Pardon my ignorance, but I have no idea what "to leverage the .Net Datasets and use a stored procedure to do the related work" could mean. Are you trying to insert data from a .Net application into a SQL Server database, and the FK columns in SQL Server are different from those implied in the .Net application, so you need an SP to convert the FK values before the data can be merged into the user tables?

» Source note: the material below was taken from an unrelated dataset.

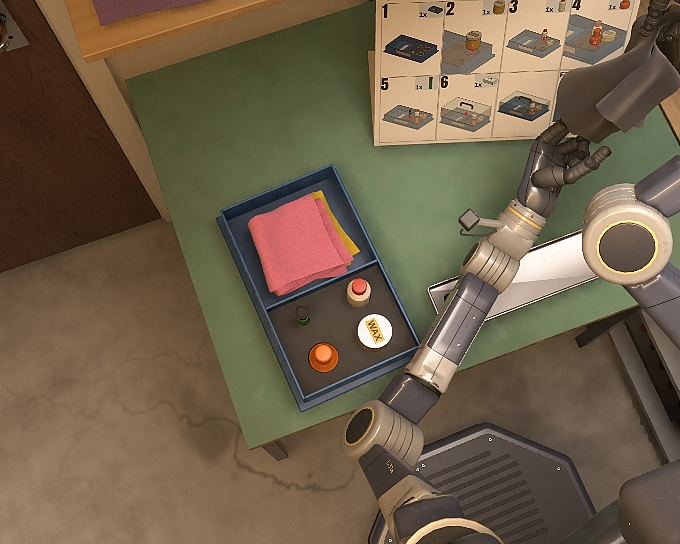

jpfish – I think I know what you mean – If your developers are working with .net, then it’s really easy to snag a table from the DB, transform it into a dataset, and have it autogenerate insert, update, delete statements that work generically, to allow any offline edits to the data. The pattern is – Retrieve a bunch of rows
– Edit them on the client side
– Post all the changes back to the DB One of those generic update statements has to contain all columns, just in case one is edited at the client, and the tool makes no distinction about the content of the columns in order to ensure that the update handles all possible changes. It’ll "update" both changed and unchanged columns for complete rows. These statements generally have the following form (just a sample from a project I have): SqlUpdCom.CommandText = "UPDATE LDAPUsers
SET NDSFullName = @NDSFullName,
LastName = @LastName,
FirstName = @FirstName,
ou = @ou,
location = @location,
street = @street,
city = @city,
state = @state,
zip = @zip,
email = @email,
phone = @phone,
fax = @fax, title = @title
WHERE (NDSFullName = @Original_NDSFullName)
AND (FirstName = @Original_FirstName OR @Original_FirstName IS NULL AND FirstName IS NULL) AND (LastName = @Original_LastName OR @Original_LastName IS NULL AND LastName IS NULL)
AND (city = @Original_city OR @Original_city IS NULL AND city IS NULL)
AND (email = @Original_email OR @Original_email IS NULL AND email IS NULL)
AND (fax = @Original_fax OR @Original_fax IS NULL AND fax IS NULL)
AND (location = @Original_location OR @Original_location IS NULL AND location IS NULL)
AND (ou = @Original_ou OR @Original_ou IS NULL AND ou IS NULL)
AND (phone = @Original_phone OR @Original_phone IS NULL AND phone IS NULL)
AND (state = @Original_state OR @Original_state IS NULL" … etc. This works, and does have a certain "leverage" as you say, in that the client is free to perform any change (except for things that violate the schema) and the update function will still work. However, they are not the fastest, and it would help performance, I think, to tune the application such that these are writen in a more specialized form and do only the update work that is really necessary.

In our development shop, we don’t allow CRUD operations except through stored procedures. One of the advantages of this approach is being able to check for changes before performing the update. Another is dramatically improved security with auditing. The draw back is having to write a lot of stored procedure code. At least for us, because we always write our rather than having a program produce a standard version. I have used ErWin to do some of the template stuff, though. It has a strong macro language just for that. We do update checks as a standard part of the proedures we write, that is one of many advantages of using a stored procedure. I have never worried about changing foreign keys, though. Your observation of "that the indexes on these FK columns, at least from a Scan Density perspective, are deteriorating rapidly" is new and interesting to me. Have you been checking this on a number of tables? I would think foreign keys that have large amounts of duplicate values would tend to lose scan density due to overflow pages, but not unique values. How many tables have you been checking and what is the nature of the data in them?